There was another sobering aspect to our meet. Chris had gone on from the days when I had studied with him to a varied and evidently successful career in the City. Judging by the several successful children he described, the houses both in town and in the country and the joys of grandparenthood, he was a man of substance and style. He still works as an elder statesman within a City firm but is looking to future not too far away when he retires. In contrast I have done little in the past ten years.
“… And what do you do with your days …” he asked at one point from his perspective as a man contemplating retirement and worried as to how he would fill his days.
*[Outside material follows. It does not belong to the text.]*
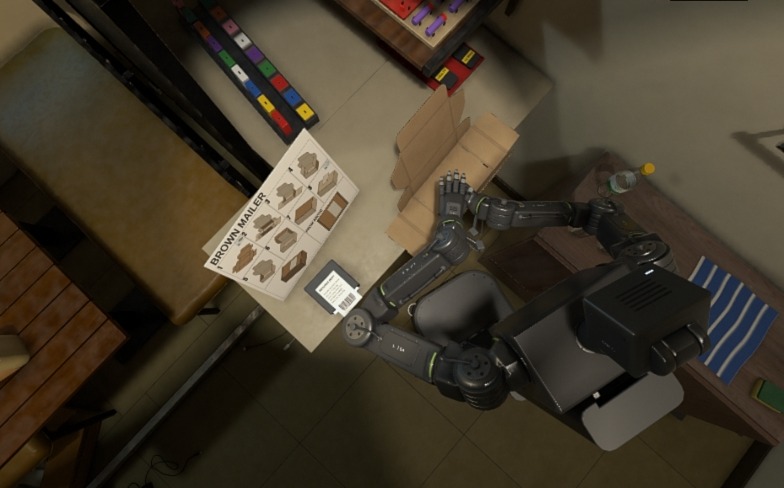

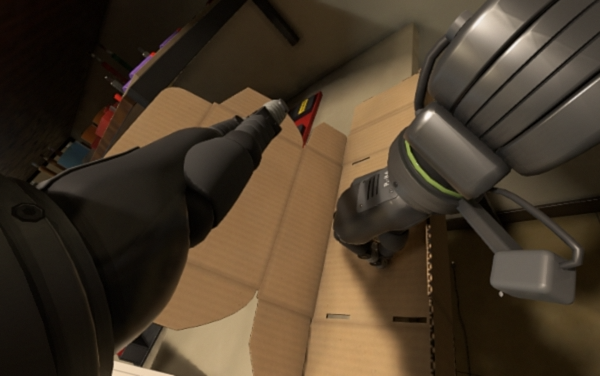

This is a query that I always dread because, inevitably, compared to those who have worked without a break for forty years (and are still doing so) I do a lot of not much. Naturally, in the privacy of my own head, of course, I get up every day and hardly have time to grab a sandwich or a comfort break in the frenzy of activities I undertake from dawn to sundown. However, if I were to describe them in any detail, to someone of Chris’s background in the City they would probably have come across as not dissimilar to the daily grind of an odd-job man now down on his luck who was swilling cider from a can under the railway bridge down by the canal.
I don’t want to under-sell our meet yesterday because we got on famously. That said, I sensed that I was having to press the bull-shit button more than I would have wished when, in response to his cascading tales of company mergers, takeovers and clashes with the regulatory authorities (with the names of famous merchant banks flying around the pub walls) I then had to give an abridged version of what I had been up to career-wise over the past four decades.
For me, there was certainly an undercurrent to our session in that my companion seemed slightly puzzled at the different paths our lives had taken. I could be bigging myself up here, but it was as if – for all his career successes (still continuing) – he could not quite believe how little I had achieved in comparison.
He said at one point “But I’d have thought you’d have known every old boy of our school of our era was doing, you were always the central hub of everything that was ever going on …” – this perhaps borne of a sense on his part that in our youth he and I had effectively been equals in intelligence and potential … and that therefore, from his perspective, if he could achieve the degree of success he has had in the City with his self-effacingly-described meagre talents, as night follows day I would have achieved similar (or possibly even greater) success in any field of human activity upon which that I had chosen to embark.
But life’s not like that is it?
Some people who appear destined for greatness in their youth and end up doing very little – and some who seemed listless, rudderless and hopeless in their teens or twenties then end up running the world.
I find it all quite comforting really. Things would be pretty boring if we all spent our entire lives in the same place and set-up as that in which we were born. Life is just a game of Snakes And Ladders … and then you get old and die.